All living organisms contain DNA, providing the instructions for all of the varied activities its cells need to carry out. The totality of an organisms DNA is called a genome and distinct regions within this, called genes, encode all of the cells’ molecular machinery. When the first genome was sequenced scientists relied on manual annotation of these gene regions, but as the genomic revolution of the mid 2000’s unfolded, the rate of genome sequencing dramatically increased and the development of effective automated annotation took precedence.
Modern techniques are now able to identify where the genes reside with high accuracy, but finding the exact boundaries of those regions remains a challenging problem. In particular, the starting point of genes are especially difficult to accurately identify. This is important because a gene’s genomic sequence determines its function and the start often contains important regulatory instructions detailing e.g. localization of the final product. While researchers can manually identify these boundaries using experimental approaches, the laborious and costly nature of these experiments mean that in practice, this can only be performed for a handful of the many tens of thousands of genomes that have now been sequenced.

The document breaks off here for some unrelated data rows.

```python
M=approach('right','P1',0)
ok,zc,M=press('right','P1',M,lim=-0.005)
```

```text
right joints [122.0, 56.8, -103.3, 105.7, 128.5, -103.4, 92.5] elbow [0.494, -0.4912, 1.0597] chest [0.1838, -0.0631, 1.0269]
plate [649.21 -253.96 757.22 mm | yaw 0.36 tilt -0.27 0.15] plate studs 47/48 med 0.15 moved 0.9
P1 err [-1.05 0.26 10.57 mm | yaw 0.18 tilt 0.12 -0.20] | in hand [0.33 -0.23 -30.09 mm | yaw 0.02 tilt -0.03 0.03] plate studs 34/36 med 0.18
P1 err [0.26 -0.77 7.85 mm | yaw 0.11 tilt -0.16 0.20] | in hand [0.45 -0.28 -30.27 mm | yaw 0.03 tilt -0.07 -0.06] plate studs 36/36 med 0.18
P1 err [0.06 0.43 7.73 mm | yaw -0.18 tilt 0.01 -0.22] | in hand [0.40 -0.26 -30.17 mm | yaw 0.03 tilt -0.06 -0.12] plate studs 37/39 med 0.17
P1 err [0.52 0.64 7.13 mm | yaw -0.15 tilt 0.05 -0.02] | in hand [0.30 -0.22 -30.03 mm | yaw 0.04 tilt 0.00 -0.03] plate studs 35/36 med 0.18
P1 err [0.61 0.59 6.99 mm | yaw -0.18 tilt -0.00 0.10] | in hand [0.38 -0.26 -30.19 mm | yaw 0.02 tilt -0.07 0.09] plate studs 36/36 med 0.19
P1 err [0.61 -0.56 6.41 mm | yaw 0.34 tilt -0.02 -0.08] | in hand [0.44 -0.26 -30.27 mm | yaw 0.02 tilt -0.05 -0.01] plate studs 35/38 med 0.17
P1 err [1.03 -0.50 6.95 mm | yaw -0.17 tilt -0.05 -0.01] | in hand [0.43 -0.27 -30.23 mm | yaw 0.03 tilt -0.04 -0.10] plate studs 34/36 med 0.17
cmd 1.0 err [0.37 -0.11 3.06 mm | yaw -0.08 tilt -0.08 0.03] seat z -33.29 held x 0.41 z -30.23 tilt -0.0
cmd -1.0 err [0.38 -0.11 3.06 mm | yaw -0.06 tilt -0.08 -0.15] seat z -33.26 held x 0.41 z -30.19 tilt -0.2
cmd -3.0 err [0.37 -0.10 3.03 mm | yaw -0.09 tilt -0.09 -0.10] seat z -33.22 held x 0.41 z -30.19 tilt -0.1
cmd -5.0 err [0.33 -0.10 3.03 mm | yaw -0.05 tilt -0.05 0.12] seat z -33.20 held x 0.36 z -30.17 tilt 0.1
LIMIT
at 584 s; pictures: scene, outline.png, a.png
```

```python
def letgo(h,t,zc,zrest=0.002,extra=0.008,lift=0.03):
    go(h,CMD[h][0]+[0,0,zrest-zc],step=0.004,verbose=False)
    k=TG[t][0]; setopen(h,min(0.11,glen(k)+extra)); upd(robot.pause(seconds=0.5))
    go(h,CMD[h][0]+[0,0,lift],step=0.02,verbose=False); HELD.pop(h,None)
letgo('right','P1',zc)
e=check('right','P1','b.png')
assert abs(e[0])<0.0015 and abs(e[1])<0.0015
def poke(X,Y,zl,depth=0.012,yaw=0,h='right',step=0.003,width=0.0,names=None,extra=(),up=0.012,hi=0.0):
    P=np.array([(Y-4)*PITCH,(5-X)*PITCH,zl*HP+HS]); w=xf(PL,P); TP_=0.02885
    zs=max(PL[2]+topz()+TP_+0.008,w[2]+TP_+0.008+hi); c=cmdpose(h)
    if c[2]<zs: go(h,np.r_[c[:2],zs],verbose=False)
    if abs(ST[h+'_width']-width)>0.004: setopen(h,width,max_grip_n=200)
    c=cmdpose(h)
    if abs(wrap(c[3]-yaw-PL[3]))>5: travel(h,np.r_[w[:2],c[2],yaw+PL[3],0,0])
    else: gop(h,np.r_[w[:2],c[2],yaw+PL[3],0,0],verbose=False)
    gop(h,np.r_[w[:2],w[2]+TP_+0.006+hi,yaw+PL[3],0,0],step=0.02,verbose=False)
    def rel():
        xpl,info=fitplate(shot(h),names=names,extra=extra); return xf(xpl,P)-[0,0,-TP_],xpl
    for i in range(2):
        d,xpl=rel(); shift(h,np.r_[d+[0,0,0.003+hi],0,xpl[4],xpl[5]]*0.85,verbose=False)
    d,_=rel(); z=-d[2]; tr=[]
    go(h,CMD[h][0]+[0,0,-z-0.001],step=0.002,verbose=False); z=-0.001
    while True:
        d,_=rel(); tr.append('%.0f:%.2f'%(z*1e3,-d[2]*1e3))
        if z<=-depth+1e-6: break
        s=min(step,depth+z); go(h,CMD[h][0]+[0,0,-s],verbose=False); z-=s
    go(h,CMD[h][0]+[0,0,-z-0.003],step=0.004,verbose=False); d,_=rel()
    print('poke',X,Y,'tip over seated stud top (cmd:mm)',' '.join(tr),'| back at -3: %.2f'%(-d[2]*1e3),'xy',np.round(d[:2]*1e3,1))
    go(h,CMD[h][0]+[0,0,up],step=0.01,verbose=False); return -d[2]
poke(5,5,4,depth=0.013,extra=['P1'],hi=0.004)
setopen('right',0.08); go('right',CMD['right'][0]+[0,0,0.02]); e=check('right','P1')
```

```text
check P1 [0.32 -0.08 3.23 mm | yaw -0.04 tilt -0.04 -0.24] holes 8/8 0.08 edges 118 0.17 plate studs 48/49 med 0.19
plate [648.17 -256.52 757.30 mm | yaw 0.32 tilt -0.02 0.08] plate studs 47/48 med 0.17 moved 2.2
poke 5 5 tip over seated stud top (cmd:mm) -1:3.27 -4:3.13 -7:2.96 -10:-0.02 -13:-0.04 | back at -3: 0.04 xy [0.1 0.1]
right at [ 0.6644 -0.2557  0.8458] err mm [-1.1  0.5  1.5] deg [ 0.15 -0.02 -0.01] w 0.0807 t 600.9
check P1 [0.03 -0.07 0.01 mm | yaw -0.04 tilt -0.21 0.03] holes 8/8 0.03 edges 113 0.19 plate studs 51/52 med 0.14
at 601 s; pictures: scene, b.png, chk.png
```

In order to bridge this widening gap Adam Giess and Eivind Valen from the CBU developed a powerful machine learning approach to predict the exact boundaries of genes. This approach leverages data from a method known as ribo-seq, which captures the molecular machinery in the act of decoding genes. While working with bacterial ribo-seq datasets Adam and Eivind noticed that a distinct pattern occurs when a the machinery interacts with the start of a gene. They then went on to demonstrate how this pattern can be used, in a generalizable method, to accurately annotate gene boundaries in two well known, highly studied bacterial species.
In this way they established a methodology that is able to fix the erroneous gene boundary assignments in existing genomes, and provide highly accurate gene predictions in the ever growing list of newly sequences genomes. Clearing an avenue for the study of a wide range of organisms at previously unprecedented levels of detail.